The Heart of the Matter: The Lost Generation

Part 4 of 14 – This series of columns is based on the work of Fr. Chad Ripperger that analyzes the spirits of the past six generations and how those spirits have affected the Church.  We only ask that you consider whether his descriptions are true in a general sense, even if they do not describe you or people you know.

If the sixth generation in America is the one being born now according to Fr. Ripperger, then he is counting from the generation that grew up during World War I and lived to see enormous changes in travel, communications, industry, weaponry, medicine, and just about every other area of life.  Fr. Ripperger notes that Ernest Hemmingway called this the Lost Generation.  Many in his day were deliberately drifting away from the traditions and values of their parents and grandparents into a life of hedonism that we now call the Roaring Twenties.  “However,” he notes, “most members of this generation followed the traditions of their parents, especially in the area of religion.”

Perhaps the most important characteristic of this WWI generation “was their appropriation of suffering.” Fr. Ripperger goes on to describe this quality:

[T]his is the generation that could suffer without complaining. They went through the First World War (although most did not fight in it); they went through the Great Depression; they also went through the Second World War and most did not fight in that war either. But the ability to endure suffering and to offer it up was almost at the level of instinct. In fact, for them suffering was such a part of life that to talk about it was like talking about the rate of growth of the grass outside. Life was suffering, a valle lacrimarum – a vale of tears – and so one simply did not talk about it. (all quotes taken from Latin Mass magazine, summer 2012)
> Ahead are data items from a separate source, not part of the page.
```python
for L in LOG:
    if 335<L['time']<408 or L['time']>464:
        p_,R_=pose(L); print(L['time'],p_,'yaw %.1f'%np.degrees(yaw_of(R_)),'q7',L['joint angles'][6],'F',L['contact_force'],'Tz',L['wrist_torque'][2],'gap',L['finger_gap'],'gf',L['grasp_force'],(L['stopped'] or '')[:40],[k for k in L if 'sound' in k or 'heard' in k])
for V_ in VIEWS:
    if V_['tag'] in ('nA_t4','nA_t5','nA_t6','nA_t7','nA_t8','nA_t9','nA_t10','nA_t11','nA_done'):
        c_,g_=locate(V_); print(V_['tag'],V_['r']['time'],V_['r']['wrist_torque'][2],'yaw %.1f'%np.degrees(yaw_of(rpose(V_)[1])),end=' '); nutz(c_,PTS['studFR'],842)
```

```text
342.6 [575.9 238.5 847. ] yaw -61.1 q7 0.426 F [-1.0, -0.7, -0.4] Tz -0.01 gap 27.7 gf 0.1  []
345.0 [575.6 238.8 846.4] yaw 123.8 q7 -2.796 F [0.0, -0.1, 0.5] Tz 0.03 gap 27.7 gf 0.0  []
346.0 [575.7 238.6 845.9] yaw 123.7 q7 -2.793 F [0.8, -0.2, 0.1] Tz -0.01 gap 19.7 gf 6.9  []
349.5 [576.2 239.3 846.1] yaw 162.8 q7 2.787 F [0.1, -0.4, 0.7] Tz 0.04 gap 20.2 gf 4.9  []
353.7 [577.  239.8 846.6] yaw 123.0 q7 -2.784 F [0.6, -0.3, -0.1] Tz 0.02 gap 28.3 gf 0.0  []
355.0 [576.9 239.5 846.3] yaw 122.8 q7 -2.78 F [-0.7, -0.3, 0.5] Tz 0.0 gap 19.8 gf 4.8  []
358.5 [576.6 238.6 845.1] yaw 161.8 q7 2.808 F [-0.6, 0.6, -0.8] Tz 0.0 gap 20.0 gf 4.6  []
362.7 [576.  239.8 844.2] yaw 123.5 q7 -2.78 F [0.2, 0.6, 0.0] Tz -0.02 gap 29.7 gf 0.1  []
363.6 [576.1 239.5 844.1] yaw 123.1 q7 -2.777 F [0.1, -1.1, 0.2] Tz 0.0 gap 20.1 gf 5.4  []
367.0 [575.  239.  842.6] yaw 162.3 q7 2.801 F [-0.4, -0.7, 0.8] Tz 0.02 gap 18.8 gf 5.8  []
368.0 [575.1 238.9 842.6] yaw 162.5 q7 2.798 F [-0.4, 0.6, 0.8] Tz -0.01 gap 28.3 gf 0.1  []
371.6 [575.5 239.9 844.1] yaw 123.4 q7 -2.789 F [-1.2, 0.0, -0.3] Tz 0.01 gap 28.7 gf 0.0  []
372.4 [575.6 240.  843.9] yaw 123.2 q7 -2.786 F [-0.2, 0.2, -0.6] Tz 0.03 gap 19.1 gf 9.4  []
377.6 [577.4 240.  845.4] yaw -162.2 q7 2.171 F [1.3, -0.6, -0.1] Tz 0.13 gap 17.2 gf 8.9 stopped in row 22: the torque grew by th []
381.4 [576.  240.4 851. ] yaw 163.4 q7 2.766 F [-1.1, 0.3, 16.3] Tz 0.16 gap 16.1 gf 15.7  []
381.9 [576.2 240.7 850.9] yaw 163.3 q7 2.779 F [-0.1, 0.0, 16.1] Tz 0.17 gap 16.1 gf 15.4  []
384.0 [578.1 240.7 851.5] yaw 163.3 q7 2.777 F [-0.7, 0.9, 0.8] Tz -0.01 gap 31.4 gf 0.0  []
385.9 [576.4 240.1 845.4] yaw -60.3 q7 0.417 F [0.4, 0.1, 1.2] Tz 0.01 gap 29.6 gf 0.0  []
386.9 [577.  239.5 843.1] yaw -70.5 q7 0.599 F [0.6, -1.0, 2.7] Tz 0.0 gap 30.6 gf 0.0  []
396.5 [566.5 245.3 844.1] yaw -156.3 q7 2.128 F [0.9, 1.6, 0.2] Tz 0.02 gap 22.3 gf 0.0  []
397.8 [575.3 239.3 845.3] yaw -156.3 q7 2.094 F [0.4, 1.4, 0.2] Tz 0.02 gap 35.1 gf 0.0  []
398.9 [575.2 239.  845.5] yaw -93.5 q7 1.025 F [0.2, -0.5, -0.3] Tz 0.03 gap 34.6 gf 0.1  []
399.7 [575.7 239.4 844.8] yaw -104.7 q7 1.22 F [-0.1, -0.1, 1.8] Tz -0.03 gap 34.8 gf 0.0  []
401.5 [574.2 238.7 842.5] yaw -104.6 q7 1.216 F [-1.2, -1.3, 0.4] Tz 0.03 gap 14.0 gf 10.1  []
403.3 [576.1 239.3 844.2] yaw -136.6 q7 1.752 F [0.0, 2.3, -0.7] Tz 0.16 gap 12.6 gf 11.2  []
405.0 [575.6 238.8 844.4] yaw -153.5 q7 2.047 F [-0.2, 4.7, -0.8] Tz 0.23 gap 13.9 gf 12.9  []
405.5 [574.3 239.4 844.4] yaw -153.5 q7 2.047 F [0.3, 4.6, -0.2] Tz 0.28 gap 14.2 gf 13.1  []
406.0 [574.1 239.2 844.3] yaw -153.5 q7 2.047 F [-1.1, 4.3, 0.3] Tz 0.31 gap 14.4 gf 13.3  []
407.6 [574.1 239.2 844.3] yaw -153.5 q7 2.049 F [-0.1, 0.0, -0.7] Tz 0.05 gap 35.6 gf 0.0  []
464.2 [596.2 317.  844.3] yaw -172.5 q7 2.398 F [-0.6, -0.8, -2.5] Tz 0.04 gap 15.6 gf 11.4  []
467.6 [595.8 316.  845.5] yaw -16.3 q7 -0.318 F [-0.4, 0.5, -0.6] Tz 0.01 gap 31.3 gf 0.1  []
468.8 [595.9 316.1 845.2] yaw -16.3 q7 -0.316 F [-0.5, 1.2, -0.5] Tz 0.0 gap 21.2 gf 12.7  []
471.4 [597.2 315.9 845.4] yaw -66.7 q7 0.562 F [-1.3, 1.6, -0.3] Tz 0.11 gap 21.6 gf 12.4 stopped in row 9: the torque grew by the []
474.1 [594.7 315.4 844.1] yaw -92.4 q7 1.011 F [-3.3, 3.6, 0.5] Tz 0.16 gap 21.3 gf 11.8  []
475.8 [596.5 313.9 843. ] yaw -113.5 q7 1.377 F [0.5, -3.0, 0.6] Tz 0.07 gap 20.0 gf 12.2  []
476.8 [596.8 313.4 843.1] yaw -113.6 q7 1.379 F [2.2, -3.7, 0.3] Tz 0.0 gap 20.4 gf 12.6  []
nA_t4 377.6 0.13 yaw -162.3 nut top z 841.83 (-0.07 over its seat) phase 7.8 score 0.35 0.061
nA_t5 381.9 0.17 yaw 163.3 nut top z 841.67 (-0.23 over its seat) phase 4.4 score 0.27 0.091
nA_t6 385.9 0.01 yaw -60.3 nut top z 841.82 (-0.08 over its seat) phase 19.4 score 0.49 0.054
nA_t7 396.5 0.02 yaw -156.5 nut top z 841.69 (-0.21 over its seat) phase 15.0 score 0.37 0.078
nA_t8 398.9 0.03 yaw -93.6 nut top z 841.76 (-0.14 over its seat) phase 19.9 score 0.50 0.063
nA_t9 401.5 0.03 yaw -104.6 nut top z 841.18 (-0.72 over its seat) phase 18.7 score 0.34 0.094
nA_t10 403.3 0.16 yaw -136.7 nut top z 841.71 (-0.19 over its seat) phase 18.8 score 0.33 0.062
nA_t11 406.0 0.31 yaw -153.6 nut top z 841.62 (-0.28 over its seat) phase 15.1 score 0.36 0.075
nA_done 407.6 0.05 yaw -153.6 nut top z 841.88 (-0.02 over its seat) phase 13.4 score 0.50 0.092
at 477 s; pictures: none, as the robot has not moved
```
While we might admire this ability to endure suffering without complaint, Fr. Ripperger says this created a problem that would affect all the future generations to come.  Simply put, they didn’t communicate, and in so doing, they fell prey to the fault St. Paul warned Christians parents about in the first century:

Fathers, do not provoke your children to anger, but bring them up with the training and instruction of the Lord. (Ephesians 6:4)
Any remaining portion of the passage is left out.